The principle of a single tank molten salt energy storage unit is to utilize the difference in density of molten salt at different temperatures, which leads to natural convection of molten salt in the tank body. This results in a natural layering phenomenon with a large temperature gradient in the center of the tank body, which is a “inclined temperature layer”. Above the inclined temperature layer is the high-temperature molten salt area, and below is the low-temperature molten salt area. As the heat storage and release process progresses, the inclined temperature layer will move up and down, and the output fluid thermal energy will also remain stable for a long time. When the inclined temperature layer reaches the top or bottom of the tank, the temperature of the flowing fluid will undergo significant changes. In order to maintain a relatively stable outflow temperature, in a single tank packed bed energy storage system, it is necessary to reasonably control the working parameters such as fluid flow rate based on the size and porosity of the solid energy storage medium in the tank.

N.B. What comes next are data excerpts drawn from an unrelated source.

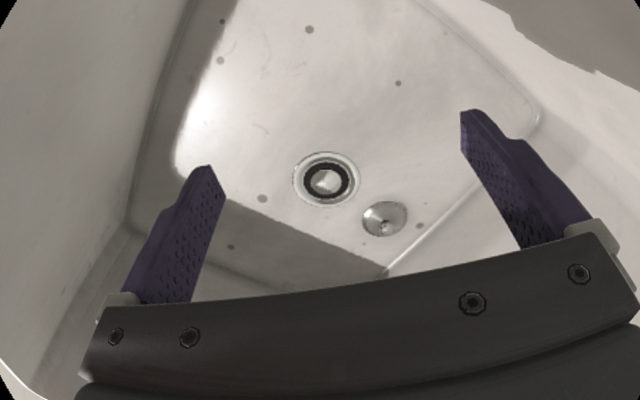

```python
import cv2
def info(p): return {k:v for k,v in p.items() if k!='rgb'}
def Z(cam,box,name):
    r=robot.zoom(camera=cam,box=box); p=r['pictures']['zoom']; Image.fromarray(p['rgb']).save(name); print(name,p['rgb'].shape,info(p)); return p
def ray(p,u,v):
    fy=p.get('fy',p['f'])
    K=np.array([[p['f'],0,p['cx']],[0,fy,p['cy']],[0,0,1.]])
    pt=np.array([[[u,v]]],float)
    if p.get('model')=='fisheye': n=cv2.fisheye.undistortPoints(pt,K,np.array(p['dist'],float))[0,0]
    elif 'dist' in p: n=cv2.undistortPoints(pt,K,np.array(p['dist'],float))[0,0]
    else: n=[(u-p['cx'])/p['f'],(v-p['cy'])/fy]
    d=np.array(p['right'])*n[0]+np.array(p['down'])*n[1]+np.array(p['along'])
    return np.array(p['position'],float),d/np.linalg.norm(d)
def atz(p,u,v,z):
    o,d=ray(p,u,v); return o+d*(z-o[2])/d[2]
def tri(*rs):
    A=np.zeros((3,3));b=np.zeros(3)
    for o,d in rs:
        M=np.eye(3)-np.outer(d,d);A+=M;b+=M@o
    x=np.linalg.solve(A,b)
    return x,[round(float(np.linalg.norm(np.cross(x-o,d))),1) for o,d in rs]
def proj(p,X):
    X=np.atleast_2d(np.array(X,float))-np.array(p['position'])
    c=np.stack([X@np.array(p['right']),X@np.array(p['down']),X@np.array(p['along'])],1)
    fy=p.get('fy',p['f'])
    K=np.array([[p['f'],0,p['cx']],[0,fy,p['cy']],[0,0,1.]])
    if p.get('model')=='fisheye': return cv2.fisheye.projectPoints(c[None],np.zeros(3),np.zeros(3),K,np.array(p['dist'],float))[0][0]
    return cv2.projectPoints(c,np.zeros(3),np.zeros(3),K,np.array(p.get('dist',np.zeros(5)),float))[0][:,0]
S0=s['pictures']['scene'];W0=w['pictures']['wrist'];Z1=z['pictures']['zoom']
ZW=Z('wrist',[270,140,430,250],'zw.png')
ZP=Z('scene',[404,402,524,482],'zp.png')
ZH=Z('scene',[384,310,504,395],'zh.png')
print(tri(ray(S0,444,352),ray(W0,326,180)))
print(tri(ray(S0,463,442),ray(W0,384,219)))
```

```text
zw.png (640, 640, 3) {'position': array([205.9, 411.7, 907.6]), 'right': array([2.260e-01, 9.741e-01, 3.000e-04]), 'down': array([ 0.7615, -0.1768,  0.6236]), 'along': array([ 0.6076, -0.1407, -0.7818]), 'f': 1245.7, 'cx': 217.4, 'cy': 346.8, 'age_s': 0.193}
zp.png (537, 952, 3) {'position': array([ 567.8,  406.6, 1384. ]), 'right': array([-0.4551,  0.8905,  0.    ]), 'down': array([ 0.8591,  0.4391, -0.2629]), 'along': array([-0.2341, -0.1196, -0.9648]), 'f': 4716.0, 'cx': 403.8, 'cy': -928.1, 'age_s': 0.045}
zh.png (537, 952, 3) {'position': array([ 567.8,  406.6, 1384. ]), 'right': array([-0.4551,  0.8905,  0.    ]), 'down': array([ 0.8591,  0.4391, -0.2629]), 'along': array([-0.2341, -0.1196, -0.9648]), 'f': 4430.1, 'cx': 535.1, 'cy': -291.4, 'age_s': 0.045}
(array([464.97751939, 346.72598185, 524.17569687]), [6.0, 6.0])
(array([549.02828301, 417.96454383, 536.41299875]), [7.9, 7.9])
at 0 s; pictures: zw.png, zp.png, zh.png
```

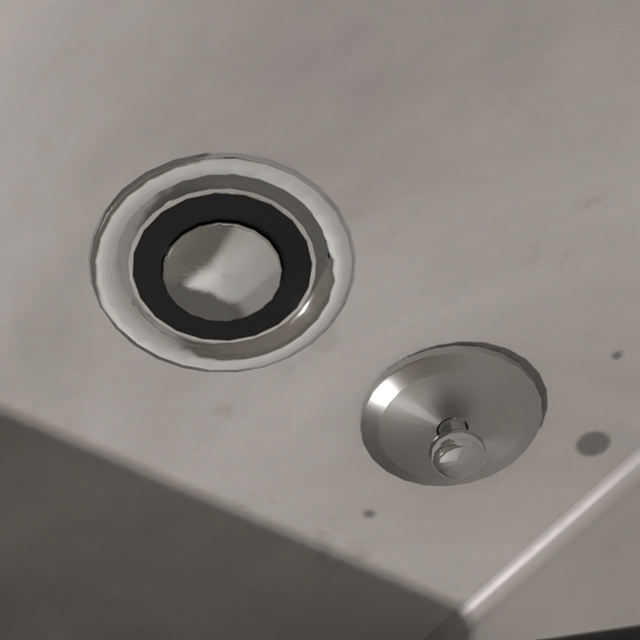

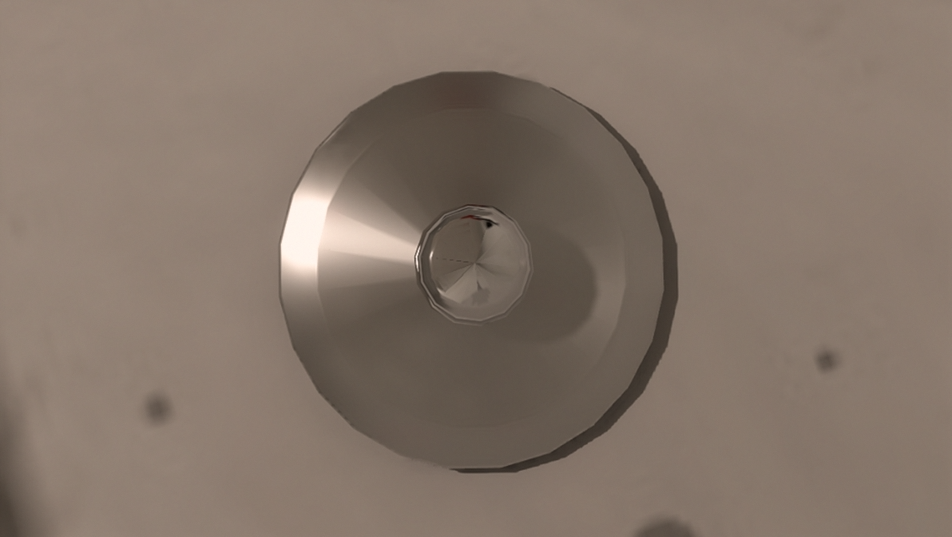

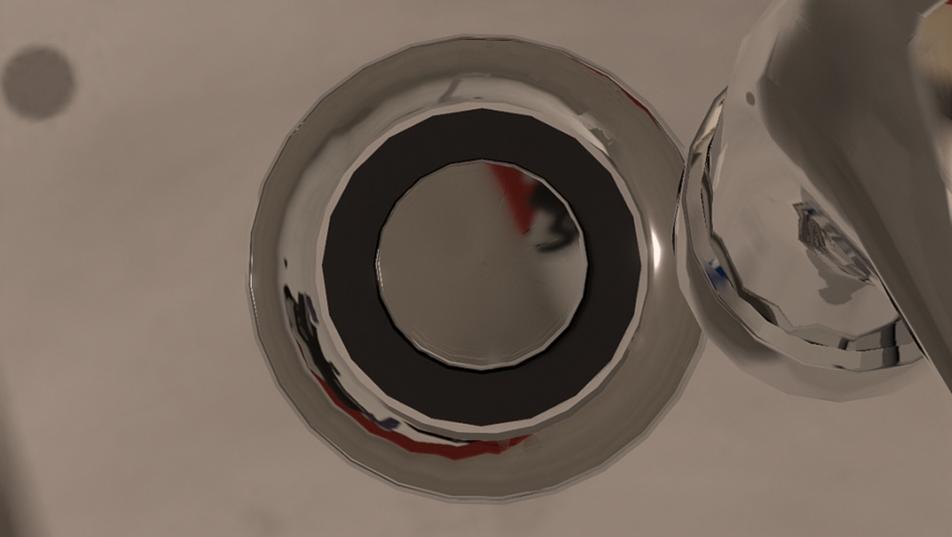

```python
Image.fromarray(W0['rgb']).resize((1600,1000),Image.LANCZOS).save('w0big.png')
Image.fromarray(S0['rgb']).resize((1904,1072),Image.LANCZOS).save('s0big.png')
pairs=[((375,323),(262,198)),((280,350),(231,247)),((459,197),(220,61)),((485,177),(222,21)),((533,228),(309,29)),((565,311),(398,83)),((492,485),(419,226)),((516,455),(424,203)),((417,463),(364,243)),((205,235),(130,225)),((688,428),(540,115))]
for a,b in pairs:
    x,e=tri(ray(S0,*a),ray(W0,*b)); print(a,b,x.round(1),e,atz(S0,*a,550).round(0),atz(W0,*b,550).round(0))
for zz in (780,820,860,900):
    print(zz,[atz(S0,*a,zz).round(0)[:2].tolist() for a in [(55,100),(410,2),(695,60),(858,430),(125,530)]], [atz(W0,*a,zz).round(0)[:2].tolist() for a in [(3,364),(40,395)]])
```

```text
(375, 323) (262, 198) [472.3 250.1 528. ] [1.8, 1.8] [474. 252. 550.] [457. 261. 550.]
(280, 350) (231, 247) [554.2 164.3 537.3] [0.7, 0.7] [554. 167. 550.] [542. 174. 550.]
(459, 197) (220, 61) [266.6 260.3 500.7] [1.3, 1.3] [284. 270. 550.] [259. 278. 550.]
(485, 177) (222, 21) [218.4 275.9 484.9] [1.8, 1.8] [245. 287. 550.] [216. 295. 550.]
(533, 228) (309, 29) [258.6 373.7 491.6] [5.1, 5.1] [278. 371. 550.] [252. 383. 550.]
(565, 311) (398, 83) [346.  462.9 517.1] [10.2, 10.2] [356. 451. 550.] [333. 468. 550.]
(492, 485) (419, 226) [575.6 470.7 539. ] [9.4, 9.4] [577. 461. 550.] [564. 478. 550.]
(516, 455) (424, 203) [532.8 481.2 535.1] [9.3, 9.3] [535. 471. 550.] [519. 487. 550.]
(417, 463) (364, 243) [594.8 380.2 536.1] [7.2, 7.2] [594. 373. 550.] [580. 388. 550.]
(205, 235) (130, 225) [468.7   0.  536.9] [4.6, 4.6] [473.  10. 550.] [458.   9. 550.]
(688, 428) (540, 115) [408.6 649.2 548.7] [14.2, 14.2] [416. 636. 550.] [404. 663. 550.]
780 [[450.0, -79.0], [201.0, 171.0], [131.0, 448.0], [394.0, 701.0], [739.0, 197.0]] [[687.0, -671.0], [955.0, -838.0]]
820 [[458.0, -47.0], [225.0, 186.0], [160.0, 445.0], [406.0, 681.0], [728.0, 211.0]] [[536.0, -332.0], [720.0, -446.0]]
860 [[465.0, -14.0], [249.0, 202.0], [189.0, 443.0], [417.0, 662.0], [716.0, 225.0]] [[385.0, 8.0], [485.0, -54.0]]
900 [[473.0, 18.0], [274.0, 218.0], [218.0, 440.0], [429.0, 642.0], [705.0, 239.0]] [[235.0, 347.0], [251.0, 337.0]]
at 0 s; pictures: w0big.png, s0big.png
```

The volume of a single tank filled bed energy storage unit is relatively small, but in a smaller volume, the heat transfer surface area of the spherical energy storage medium is larger. There is irregular flow of heat transfer fluid in the gaps between the spherical energy storage medium in the tank, and heat exchange occurs between the fluid and the energy storage medium. The working process of the packed bed energy storage unit includes two processes: heat storage and heat release. During the heat storage process, the hot fluid flows in from the top of the tank, forms a uniform flow through a splitter, and then exchanges heat with the phase change energy storage medium in the tank. The temperature of the energy storage medium increases, and the inclined temperature layer moves towards the bottom of the tank. Then, the cold fluid flows out from the bottom outlet.

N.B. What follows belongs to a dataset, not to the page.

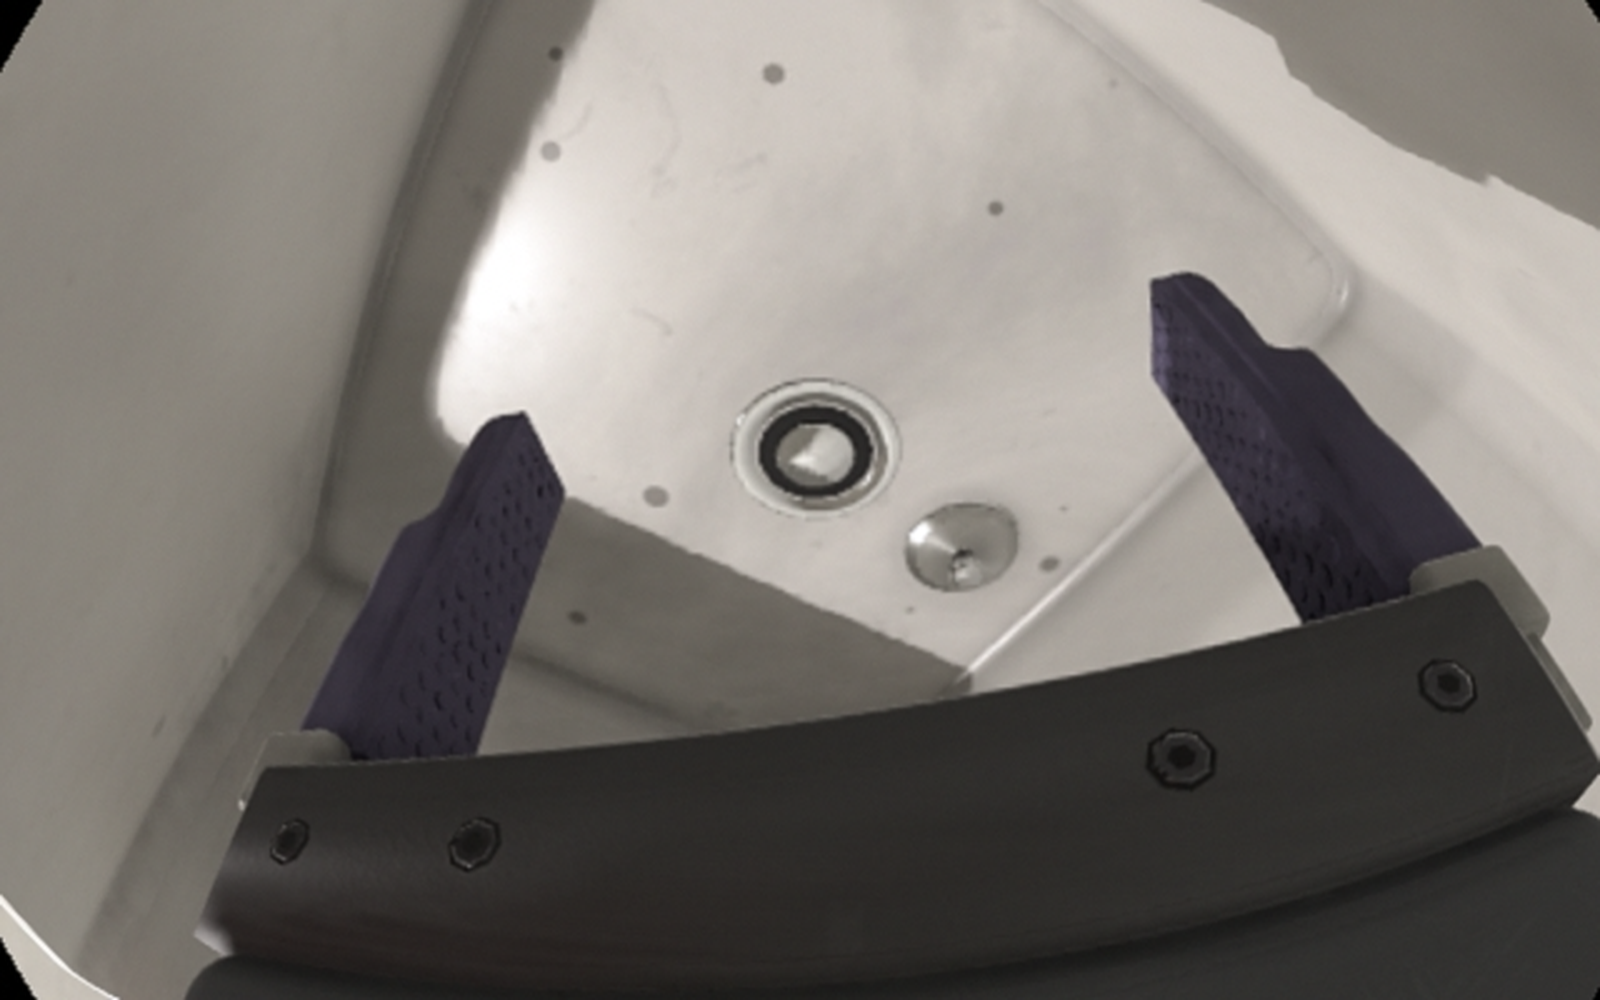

As heat storage progresses, the temperature of the fluid flowing out from the bottom increases. When the temperature of the heat transfer fluid reaches the set heat storage cut-off temperature, the heat storage process ends. During the heat release process of the energy storage system, low-temperature fluid flows in from the inlet at the bottom of the tank and forms a uniform flow state under the action of a splitter. After exchanging heat with the high-temperature energy storage medium, the temperature rises. At the same time, the inclined temperature layer moves towards the top of the tank. As the heat release process continues, the temperature of the fluid flowing out increases. When the set temperature is reached, the heat release process ends. The heat transfer rate is a function of the temperature difference between the fluid and the energy storage material, and as the temperature difference between them decreases, the heat transfer rate will gradually decrease.